Software apps and online services

Arduino IDE

Raspberry Pi Raspbian

PuTTy

Used to run the Raspberry Pi headless

Autodesk Fusion

Adobe Illustrator

Hand tools and fabrication machines

Prusa MK3S

VLS 6.60 Laser Cutter

Stepped Drill Bit

Story

Demonstration of mechanics

Introduction/Abstract

This project was designed as an aesthetic output for a class final at the University of Maryland, for CMSC730, “Interactive Technologies For Human-Computer Interaction” by Dr. Huaishu Peng.

Sculpture Introduction

A key element of many HCI systems is that they claim to make people “feel” things - to alleviate upset, or to read faces and correct for emotional states. This seems like a lot to put on an AI system - but artworks do this quite regularly. Therefore, we aimed to put together a sculpture that would make an audience “feel” something immediately.

In addition, we had some aesthetic concerns:

Because this project is happening within a computer science department, it needed to look like it was a “rapid prototype,” and make use of that design language. This meant exposing the raw materials we used to assemble the project, and restricting obvious processes to digital fabrication outputs
The sculpture should be made of things which are usually considered to be garbage, to reduce material costs and reinforce a DIY aesthetic
Because we were inspired by Mire Lee’s work, the project should be very organic
We also work from the basis of making a "flower" - in this case, the notorious amorphophallus titanum, the Titan Arum "corpseflower," which blooms extremely inconsistently and smells like rot.
Other inspiration included the Stinkhorn mushroom, with which our final work had much in common, shape-wise

A lot of the difficulty of ensuring audience response was solved by making use of condoms as the core actuation structure, which tends to directly focus audience attention while reducing the likelihood that an actuator will explode during demonstrations.
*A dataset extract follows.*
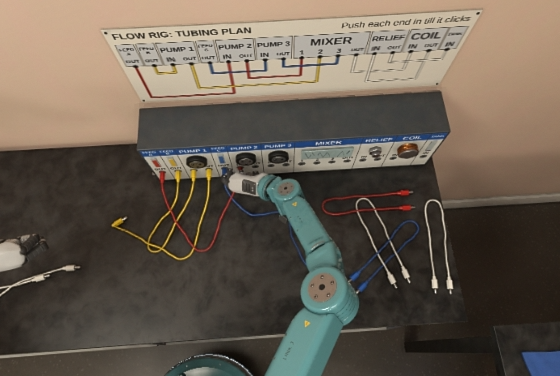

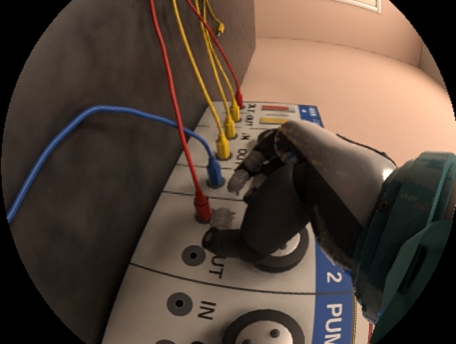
The sculpture was designed to be assembled from modular parts, based on "trash" or disposable work like stir-sticks and bamboo skewers and condoms, with most effort going into ensuring the 3D printed parts would be printable in a short window of time for rapid iteration.

This system was inspired in part by the book Make: Soft Robotics, by Kari Love and Matthew Borgatti (2019, ISBN: 9781680450934), in part by Mire Lee’s work “Milk Of Dreams” at the Venice Biennale 2022. It was also inspired by Penn & Teller’s work “Shadows, ” a standard part of their act for many years.

We made extensive use of the Programmable Air’s demonstration libraries, especially the “suck” library, while learning to use the hardware system effectively.

Hardware Systems Introduction

For this project we wanted to work with pneumatic systems, which give a great organic affect relatively easily. This pointed to using the Programmable Air pneumatic control system by Tinkrmind. We also wanted the system to appear effortless, or at least to have no obvious or overt controls - so we chose to work with the semi-abandoned Myo armband by Thalmic Labs.

The Myo armband has been controlled by many companies - most recently Meta - but remains the industry standard for documenting myoelectric connections in neuroscience labs, and we were interested in seeing if it could be reasonably updated and paired to do some types of practical effects/performance work in contained systems. It can! Over the course of the project we did discover that unfortunately, its initial reviews in 2014 as a “deeply impractical” way to control any human-computer system are very accurate.

It was fun to work with!

We would not elect to work with it this again.

The Programmable Air, on the other hand, is a delightful and useful system for working with pneumatics of all types! It has really good prototyping provisions. By combining the two systems we were able to make a novel project that offers some scope for fun performances with “invisible” controls.

System Function

The system works by detecting “poses” from the Myo armband, once paired to the Raspberry Pi 3B+, and then sending those “poses” over serial 9600 to the Programmable Air project in order to control inflation or deflation.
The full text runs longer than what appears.